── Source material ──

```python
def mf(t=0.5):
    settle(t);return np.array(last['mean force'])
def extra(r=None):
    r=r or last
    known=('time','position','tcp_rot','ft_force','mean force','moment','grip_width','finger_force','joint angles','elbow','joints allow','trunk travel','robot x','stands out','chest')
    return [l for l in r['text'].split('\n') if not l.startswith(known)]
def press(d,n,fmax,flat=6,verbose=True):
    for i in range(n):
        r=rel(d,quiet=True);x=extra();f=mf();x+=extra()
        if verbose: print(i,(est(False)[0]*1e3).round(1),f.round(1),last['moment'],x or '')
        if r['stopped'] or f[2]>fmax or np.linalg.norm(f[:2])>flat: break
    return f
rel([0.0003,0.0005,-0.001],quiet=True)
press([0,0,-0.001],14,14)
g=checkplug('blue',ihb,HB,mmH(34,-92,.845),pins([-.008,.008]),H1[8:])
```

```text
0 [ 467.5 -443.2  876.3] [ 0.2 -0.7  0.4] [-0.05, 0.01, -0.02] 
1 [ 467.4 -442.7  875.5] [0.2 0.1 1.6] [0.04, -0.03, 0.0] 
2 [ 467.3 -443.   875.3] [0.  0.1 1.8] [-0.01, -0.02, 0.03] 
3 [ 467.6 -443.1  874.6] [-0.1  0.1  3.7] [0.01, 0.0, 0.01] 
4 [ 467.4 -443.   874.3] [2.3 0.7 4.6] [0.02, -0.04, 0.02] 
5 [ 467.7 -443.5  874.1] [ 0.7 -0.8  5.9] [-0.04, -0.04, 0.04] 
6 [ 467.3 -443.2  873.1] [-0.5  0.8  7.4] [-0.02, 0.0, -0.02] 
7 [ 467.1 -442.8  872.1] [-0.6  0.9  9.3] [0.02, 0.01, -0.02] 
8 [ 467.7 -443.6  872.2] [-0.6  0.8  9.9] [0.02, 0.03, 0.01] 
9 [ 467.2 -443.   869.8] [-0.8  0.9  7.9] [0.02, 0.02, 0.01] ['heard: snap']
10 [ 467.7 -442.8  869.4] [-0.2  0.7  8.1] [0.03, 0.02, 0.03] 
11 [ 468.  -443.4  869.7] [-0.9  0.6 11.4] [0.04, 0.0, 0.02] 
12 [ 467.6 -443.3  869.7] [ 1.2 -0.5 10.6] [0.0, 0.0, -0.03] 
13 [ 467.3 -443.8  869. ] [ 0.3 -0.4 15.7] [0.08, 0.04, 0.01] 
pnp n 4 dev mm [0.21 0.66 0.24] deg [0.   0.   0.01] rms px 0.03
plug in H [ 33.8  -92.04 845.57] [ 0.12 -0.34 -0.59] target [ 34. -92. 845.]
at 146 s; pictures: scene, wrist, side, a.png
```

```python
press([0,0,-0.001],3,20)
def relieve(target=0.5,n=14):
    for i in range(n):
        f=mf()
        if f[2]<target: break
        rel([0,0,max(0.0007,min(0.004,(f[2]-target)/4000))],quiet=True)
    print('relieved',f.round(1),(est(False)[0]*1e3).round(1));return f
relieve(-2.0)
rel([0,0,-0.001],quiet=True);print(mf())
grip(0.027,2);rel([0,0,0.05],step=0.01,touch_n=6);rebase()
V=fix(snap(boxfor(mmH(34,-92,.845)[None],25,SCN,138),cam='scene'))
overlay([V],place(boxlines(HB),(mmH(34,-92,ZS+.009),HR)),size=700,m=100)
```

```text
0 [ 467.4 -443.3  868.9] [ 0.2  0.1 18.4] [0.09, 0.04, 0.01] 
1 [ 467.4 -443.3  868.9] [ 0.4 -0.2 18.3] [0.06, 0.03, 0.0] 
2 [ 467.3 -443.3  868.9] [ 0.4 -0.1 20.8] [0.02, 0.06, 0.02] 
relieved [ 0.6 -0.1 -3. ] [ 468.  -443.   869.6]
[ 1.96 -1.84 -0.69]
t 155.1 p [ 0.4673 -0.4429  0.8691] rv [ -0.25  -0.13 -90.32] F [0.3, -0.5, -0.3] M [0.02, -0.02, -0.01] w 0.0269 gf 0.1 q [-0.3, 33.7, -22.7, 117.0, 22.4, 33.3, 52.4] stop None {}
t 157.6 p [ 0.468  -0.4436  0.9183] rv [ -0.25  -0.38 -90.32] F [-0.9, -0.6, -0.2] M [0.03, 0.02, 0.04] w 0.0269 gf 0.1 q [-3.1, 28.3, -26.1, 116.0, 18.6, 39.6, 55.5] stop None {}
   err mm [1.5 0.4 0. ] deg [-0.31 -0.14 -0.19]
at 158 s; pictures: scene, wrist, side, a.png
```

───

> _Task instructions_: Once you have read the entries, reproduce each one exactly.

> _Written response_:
```python
def mf(t=0.5):
    settle(t);return np.array(last['mean force'])
def extra(r=None):
    r=r or last
    known=('time','position','tcp_rot','ft_force','mean force','moment','grip_width','finger_force','joint angles','elbow','joints allow','trunk travel','robot x','stands out','chest')
    return [l for l in r['text'].split('\n') if not l.startswith(known)]
def press(d,n,fmax,flat=6,verbose=True):
    for i in range(n):
        r=rel(d,quiet=True);x=extra();f=mf();x+=extra()
        if verbose: print(i,(est(False)[0]*1e3).round(1),f.round(1),last['moment'],x or '')
        if r['stopped'] or f[2]>fmax or np.linalg.norm(f[:2])>flat: break
    return f
rel([0.0003,0.0005,-0.001],quiet=True)
press([0,0,-0.001],14,14)
g=checkplug('blue',ihb,HB,mmH(34,-92,.845),pins([-.008,.008]),H1[8:])
```

```text
0 [ 467.5 -443.2  876.3] [ 0.2 -0.7  0.4] [-0.05, 0.01, -0.02] 
1 [ 467.4 -442.7  875.5] [0.2 0.1 1.6] [0.04, -0.03, 0.0] 
2 [ 467.3 -443.   875.3] [0.  0.1 1.8] [-0.01, -0.02, 0.03] 
3 [ 467.6 -443.1  874.6] [-0.1  0.1  3.7] [0.01, 0.0, 0.01] 
4 [ 467.4 -443.   874.3] [2.3 0.7 4.6] [0.02, -0.04, 0.02] 
5 [ 467.7 -443.5  874.1] [ 0.7 -0.8  5.9] [-0.04, -0.04, 0.04] 
6 [ 467.3 -443.2  873.1] [-0.5  0.8  7.4] [-0.02, 0.0, -0.02] 
7 [ 467.1 -442.8  872.1] [-0.6  0.9  9.3] [0.02, 0.01, -0.02] 
8 [ 467.7 -443.6  872.2] [-0.6  0.8  9.9] [0.02, 0.03, 0.01] 
9 [ 467.2 -443.   869.8] [-0.8  0.9  7.9] [0.02, 0.02, 0.01] ['heard: snap']
10 [ 467.7 -442.8  869.4] [-0.2  0.7  8.1] [0.03, 0.02, 0.03] 
11 [ 468.  -443.4  869.7] [-0.9  0.6 11.4] [0.04, 0.0, 0.02] 
12 [ 467.6 -443.3  869.7] [ 1.2 -0.5 10.6] [0.0, 0.0, -0.03] 
13 [ 467.3 -443.8  869. ] [ 0.3 -0.4 15.7] [0.08, 0.04, 0.01] 
pnp n 4 dev mm [0.21 0.66 0.24] deg [0.   0.   0.01] rms px 0.03
plug in H [ 33.8  -92.04 845.57] [ 0.12 -0.34 -0.59] target [ 34. -92. 845.]
at 146 s; pictures: scene, wrist, side, a.png
```

```python
press([0,0,-0.001],3,20)
def relieve(target=0.5,n=14):
    for i in range(n):
        f=mf()
        if f[2]<target: break
        rel([0,0,max(0.0007,min(0.004,(f[2]-target)/4000))],quiet=True)
    print('relieved',f.round(1),(est(False)[0]*1e3).round(1));return f
relieve(-2.0)
rel([0,0,-0.001],quiet=True);print(mf())
grip(0.027,2);rel([0,0,0.05],step=0.01,touch_n=6);rebase()
V=fix(snap(boxfor(mmH(34,-92,.845)[None],25,SCN,138),cam='scene'))
overlay([V],place(boxlines(HB),(mmH(34,-92,ZS+.009),HR)),size=700,m=100)
```

```text
0 [ 467.4 -443.3  868.9] [ 0.2  0.1 18.4] [0.09, 0.04, 0.01] 
1 [ 467.4 -443.3  868.9] [ 0.4 -0.2 18.3] [0.06, 0.03, 0.0] 
2 [ 467.3 -443.3  868.9] [ 0.4 -0.1 20.8] [0.02, 0.06, 0.02] 
relieved [ 0.6 -0.1 -3. ] [ 468.  -443.   869.6]
[ 1.96 -1.84 -0.69]
t 155.1 p [ 0.4673 -0.4429  0.8691] rv [ -0.25  -0.13 -90.32] F [0.3, -0.5, -0.3] M [0.02, -0.02, -0.01] w 0.0269 gf 0.1 q [-0.3, 33.7, -22.7, 117.0, 22.4, 33.3, 52.4] stop None {}
t 157.6 p [ 0.468  -0.4436  0.9183] rv [ -0.25  -0.38 -90.32] F [-0.9, -0.6, -0.2] M [0.03, 0.02, 0.04] w 0.0269 gf 0.1 q [-3.1, 28.3, -26.1, 116.0, 18.6, 39.6, 55.5] stop None {}
   err mm [1.5 0.4 0. ] deg [-0.31 -0.14 -0.19]
at 158 s; pictures: scene, wrist, side, a.png
```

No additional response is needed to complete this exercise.